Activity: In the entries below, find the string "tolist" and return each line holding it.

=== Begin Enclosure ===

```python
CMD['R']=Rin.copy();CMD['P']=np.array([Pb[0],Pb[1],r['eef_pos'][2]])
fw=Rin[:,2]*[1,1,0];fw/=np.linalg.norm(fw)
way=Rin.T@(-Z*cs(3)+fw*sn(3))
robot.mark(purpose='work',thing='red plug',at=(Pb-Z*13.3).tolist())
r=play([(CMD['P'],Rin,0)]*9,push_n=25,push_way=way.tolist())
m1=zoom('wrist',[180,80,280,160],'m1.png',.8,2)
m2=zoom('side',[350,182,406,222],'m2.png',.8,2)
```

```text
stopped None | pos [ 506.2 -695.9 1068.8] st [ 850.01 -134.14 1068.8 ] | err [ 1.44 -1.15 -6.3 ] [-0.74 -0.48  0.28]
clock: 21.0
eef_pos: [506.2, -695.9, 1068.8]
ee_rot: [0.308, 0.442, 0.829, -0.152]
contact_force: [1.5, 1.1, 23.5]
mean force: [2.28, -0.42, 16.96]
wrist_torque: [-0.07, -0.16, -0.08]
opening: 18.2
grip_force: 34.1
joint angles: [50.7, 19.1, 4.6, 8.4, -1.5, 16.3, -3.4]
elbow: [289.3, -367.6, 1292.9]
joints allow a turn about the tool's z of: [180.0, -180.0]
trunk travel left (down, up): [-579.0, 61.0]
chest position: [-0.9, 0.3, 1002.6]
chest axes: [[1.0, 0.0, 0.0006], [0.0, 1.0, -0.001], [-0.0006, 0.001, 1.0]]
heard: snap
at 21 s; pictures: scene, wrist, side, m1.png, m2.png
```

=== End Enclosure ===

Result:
robot.mark(purpose='work',thing='red plug',at=(Pb-Z*13.3).tolist())
r=play([(CMD['P'],Rin,0)]*9,push_n=25,push_way=way.tolist())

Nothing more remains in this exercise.